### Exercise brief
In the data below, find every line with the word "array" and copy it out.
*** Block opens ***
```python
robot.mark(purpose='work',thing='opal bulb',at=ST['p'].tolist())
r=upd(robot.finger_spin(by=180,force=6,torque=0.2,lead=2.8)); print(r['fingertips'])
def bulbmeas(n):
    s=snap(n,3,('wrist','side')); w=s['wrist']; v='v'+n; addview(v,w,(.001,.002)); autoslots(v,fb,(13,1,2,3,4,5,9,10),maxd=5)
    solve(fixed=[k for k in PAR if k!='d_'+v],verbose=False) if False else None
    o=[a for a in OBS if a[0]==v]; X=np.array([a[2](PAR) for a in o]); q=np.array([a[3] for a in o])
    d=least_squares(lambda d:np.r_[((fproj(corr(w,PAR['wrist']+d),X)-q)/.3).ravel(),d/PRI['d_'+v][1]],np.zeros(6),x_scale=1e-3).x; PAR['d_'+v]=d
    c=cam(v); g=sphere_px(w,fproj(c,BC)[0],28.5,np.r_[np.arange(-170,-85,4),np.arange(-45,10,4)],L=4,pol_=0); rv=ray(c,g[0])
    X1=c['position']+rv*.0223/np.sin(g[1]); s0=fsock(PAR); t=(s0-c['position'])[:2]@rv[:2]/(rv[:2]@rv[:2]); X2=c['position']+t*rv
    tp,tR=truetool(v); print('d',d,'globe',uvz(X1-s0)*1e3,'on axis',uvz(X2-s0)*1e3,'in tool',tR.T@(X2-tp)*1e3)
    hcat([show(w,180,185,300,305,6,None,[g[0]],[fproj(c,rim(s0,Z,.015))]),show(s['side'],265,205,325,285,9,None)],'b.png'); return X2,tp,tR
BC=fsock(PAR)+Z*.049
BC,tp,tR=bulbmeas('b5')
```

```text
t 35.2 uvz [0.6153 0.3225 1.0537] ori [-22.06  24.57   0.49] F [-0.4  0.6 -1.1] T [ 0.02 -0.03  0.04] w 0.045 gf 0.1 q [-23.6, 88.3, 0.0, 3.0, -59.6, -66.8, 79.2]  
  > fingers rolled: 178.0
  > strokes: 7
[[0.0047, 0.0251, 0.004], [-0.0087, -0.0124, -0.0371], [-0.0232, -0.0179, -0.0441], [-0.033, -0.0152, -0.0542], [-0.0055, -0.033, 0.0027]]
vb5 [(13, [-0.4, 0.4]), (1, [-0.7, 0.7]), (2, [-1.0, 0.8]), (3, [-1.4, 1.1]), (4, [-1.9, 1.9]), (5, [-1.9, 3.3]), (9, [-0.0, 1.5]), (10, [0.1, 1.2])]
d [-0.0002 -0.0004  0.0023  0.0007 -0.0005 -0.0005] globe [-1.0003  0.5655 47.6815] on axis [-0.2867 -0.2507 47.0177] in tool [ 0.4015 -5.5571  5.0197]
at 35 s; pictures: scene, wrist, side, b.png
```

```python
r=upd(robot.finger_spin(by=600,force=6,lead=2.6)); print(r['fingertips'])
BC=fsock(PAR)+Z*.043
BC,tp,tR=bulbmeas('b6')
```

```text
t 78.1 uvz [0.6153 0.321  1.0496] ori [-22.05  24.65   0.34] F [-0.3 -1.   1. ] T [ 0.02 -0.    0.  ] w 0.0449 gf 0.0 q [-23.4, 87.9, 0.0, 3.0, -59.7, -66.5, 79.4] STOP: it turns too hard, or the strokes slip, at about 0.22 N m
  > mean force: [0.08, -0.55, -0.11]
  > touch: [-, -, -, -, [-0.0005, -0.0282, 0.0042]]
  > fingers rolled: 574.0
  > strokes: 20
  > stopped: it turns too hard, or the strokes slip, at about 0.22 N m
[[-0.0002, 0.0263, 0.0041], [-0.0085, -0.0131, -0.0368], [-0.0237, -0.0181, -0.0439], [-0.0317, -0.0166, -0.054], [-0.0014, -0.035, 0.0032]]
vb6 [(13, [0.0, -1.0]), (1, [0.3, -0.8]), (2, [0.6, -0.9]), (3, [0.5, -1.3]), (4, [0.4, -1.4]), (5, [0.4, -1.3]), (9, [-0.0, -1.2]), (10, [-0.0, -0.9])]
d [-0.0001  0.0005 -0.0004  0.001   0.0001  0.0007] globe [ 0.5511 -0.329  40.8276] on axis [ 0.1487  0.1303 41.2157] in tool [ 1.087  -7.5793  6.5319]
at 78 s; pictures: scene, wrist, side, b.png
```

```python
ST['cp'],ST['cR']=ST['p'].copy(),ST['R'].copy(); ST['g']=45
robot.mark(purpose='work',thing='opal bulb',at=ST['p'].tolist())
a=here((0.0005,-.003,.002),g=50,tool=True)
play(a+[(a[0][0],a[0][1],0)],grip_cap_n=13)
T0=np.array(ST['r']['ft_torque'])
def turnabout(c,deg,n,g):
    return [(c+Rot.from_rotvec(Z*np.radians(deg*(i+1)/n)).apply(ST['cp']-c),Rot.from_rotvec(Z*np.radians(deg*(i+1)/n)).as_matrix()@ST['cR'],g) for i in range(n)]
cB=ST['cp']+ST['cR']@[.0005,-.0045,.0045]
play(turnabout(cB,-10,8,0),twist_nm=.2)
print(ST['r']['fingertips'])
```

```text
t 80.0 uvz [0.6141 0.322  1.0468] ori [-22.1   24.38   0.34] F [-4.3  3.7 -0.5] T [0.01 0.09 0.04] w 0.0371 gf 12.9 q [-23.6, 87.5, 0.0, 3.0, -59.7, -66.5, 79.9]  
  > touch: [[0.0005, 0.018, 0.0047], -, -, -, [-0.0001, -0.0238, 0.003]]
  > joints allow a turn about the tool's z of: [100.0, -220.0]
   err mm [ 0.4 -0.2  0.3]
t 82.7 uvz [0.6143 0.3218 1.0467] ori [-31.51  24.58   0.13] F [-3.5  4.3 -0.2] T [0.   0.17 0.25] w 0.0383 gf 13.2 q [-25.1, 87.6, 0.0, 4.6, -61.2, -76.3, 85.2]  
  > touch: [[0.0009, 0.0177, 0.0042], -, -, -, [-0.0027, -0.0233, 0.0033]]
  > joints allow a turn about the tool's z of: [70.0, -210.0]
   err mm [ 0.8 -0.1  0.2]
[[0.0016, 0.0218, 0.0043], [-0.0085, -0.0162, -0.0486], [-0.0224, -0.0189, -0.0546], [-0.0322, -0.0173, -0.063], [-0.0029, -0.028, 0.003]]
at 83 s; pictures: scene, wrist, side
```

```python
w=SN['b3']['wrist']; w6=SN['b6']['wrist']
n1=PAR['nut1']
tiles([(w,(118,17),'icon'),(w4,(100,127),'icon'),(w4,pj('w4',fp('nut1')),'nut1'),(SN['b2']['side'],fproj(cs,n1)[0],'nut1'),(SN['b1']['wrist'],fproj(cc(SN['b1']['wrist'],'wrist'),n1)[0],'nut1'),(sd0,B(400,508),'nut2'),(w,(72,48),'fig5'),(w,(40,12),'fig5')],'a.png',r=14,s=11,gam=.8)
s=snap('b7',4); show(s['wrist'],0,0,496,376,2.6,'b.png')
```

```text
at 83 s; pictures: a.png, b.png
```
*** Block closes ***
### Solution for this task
    o=[a for a in OBS if a[0]==v]; X=np.array([a[2](PAR) for a in o]); q=np.array([a[3] for a in o])
T0=np.array(ST['r']['ft_torque'])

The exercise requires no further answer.